The questions Lyne asks in his films concern the cause-and-effect of a hot welder fucking a (relatively) rich guy; of Michael Douglas fucking Glenn Close in a sink and an elevator; of Mickey Rourke fucking professional sex-victim Kim Basinger in a refrigerator; of Demi Moore fucking Robert Redford for cash; of Diane Lane fucking a French book collector; of Jeremy Irons fucking a minor. The only one of his movies that doesn't revolve around fucking, in fact, is Jacob's Ladder (its one erotic scene ends with a demon penis or something erupting out of Elizabeth Peña's mouth), and Jacob's Ladder, not coincidentally, is Lyne's best film, despite its clumsy metaphysics and saccharine denouement. It's the best one because it deals with regret around matters of life and death rather than regret around who someone's fucking–and it talks about the universe as a mysterious machine with real consequences for its individuals and their society. Lyne's perfume-commercial imagery is perfect for the oneiric requirements of the horror genre; and where Jacob's Ladder is an elegy for what we lost of our innocence in Vietnam, the rest of them are elegies for the loss of literal virginity. (Save, maybe, Lyne's first film, Foxes, an elegy for what Jodie Foster lost to Hollywood.)

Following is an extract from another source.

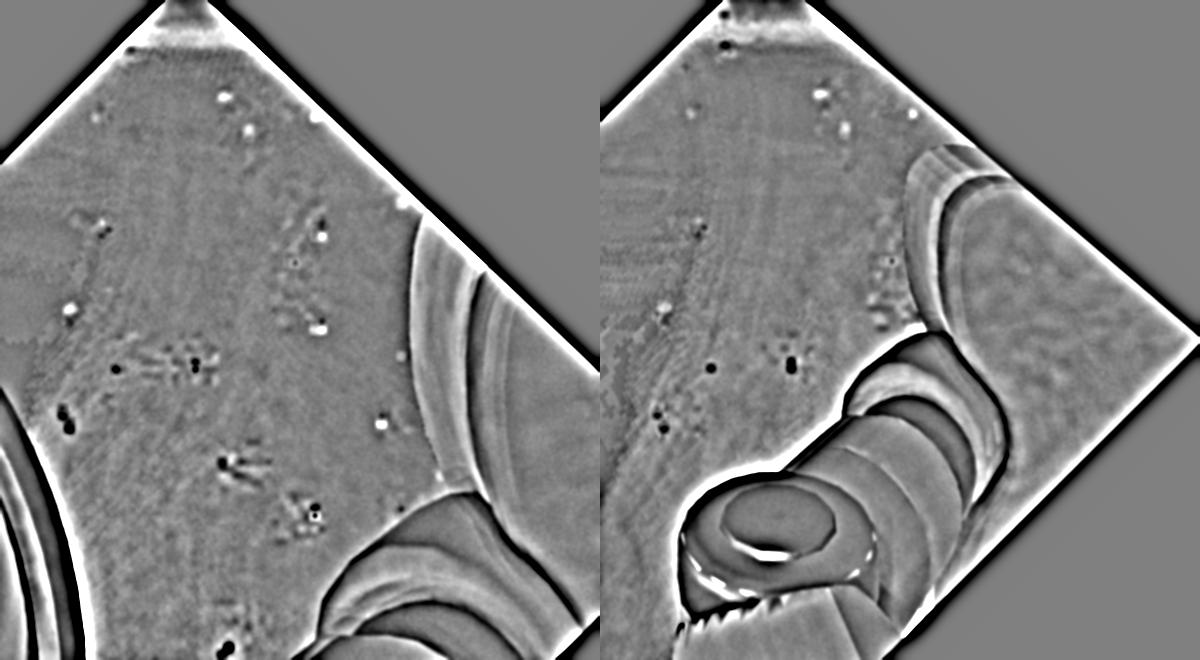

It's probably the reason megahit and cultural tsunami Fatal Attraction feels so embarrassing twenty-two years later, like flipping through that twenty-year-old "Hustler" you used to keep in the treehouse and trying to remember why it used to give you a hard-on. Dan (Douglas) is a lawyer, Alex (Close, terrific) is in publishing, and the two enjoy acrobatic, hilarious sex in unlikely places as clumsy metaphors smoke on the gas range. (In the interests of saving time, this is also how Diana (Moore) and David (Woody Harrelson) fuck in Indecent Proposal, albeit with something actually burning on the stove.) Later, Dan and Alex walk through a few sets leftover from Flashdance en route to more sex from 9½ Weeks before arriving at the film's central melodrama, i.e., that Dan is happily married to Beth (Anne Archer) and not interested in anything long-term with crazy Alex. The payoff is a manifestation of adultery guilt in which a psychopath tests the stability of the family bond. It would've been so much more interesting if the crazy lady weren't ultimately homicidal, if Beth were asked to be something more than the Mildred Pierce domestic avatar, and if it were more like Lyne's more mature Unfaithful and less like "Madame Butterfly", the opera Alex can't seem to stop spinning in her chichi Manhattan apartment. A tremendous shame, too, that test audiences dictated the domestic cut of the picture undermine the film-long set-up of Alex's suicide with a splatter-picture epilogue that, if memory serves, had audiences on their feet in approval of how Disney kills a witch.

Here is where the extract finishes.